Wednesday, May 27, 2009

Let's Take Inventory!

I'm sitting here at my computer, thinking about all the things I have to do today.

Right now, I'm going over the inventory sheets I was tasked with making for le bisou (my bar), making sure I've got everything. I was just on the phone with my boss, Dutch, and he said he's going to text me a list so that I can confirm the list I had made. I find it interesting that I've only been an employee for a month, and I'm already being trusted with a task as important as making the inventory sheets that will be used from here on out for the resto-bar (or at least until I make an updated version based on stock).

Later, I have to get to my grandmother's house to help with some yardwork that I promised I would do. Not a promise I regret making, nor a task I'd have a bad time doing. The sole annoyance lies in the fact that I need to get to Lachine with a large electric hedge trimmer somehow, and I don't know if I'd be allowed on the bus with such a piece of equipment (let alone two busses, as it takes to get there). And it does add some time constraint to my schedule for the day.

After that, I need to head further east into the downtown area. To go to work. We won't be open tonight, but we are doing a large clean-up (most of the staff and such) of the whole place, top to bottom. I'm hoping to be able to reorganize the cellar a little bit (where we lock up all our booze when we're not open), for the sake of efficiency.

With these three things, my day seems to be full.

Thursday, May 14, 2009

Everything

Everything changes. The natural course of life involves such change, no? Now, I don't know much about everything, but I can tell you that a lot has changed in the course of my life in the recent times. Some changes are big, others are small, and some are just... are just changes, I suppose.

I'm nineteen now. My birthday came and passed. Not a whole lot of people remembered, but hey, I'm not complaining. Heck, I wasn't expecting anyone to remember. And no, this isn't me saying "oof, no one's going to remember, this sucks," this is me saying "hey, it's nice if you remembered, but it's not a big deal if you don't!" I didn't expect nineteen to feel any different than eighteen, but somehow, I feel something's different. I don't know what (sorry), but there's something there.
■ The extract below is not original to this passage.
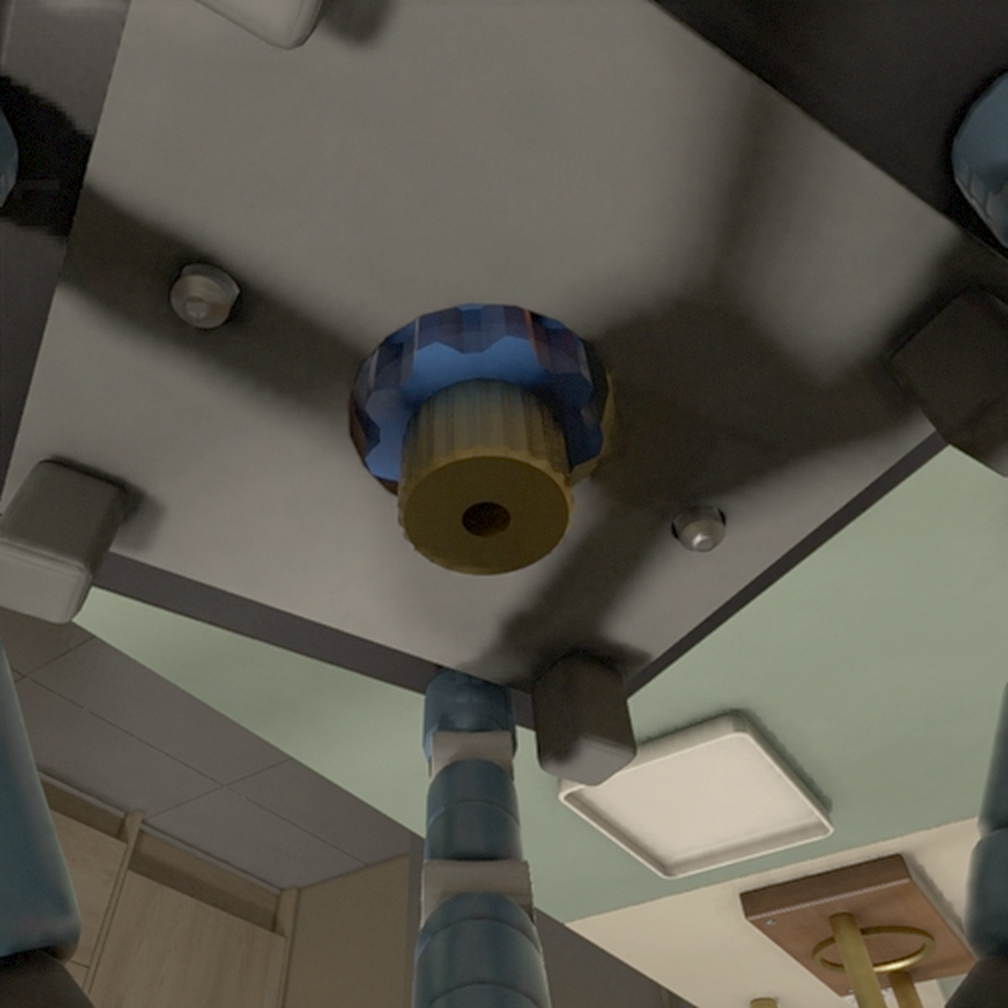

Theatre... I have decided to switch out of the theatre program. A decision that did not come lightly. It's the one thing I had been gearing my life towards for the last seven or eight years. But doing it in college, in school, has started to lose it's thrill. And I feel that if I did continue it, it'd lose it's thrill entirely. And I don't want that to happen. So I applied for a change of program... into Media Arts. Primarily for Film Production and Photography. These things have always been of some interest to me, and so I thought I'd go for it! I'm super excited to try my hand at these things, and learn more about it. As for theatre and such things; I can continue to pursue that on my own, outside of school.

I am no longer unemployed. I bartend now, actually. At Le Bisou, the restaurant/bar that belongs to my sister's boyfriend. Downtown too, in the Plateau of all places (this area tends to get quite busy as the weather warms up). I've done a handful of nights so far, and have made some pretty decent money too. I love the job. The second I got behind the bar, I felt as if everything that followed was natural instinct/ability. The mixing of drinks, making up recipes, interacting with my coworkers and customers... it's a lot of fun. Or I find it is, anyway.

School's over now, and summer vacation is in full swing. I plan on working as much as I can, saving up, and enjoying the time off to the best of my ability. Not let things get me down, y'know? Y'know. And that starts tonight, with a trip to The Pound (which I haven't been to in ages, heh.)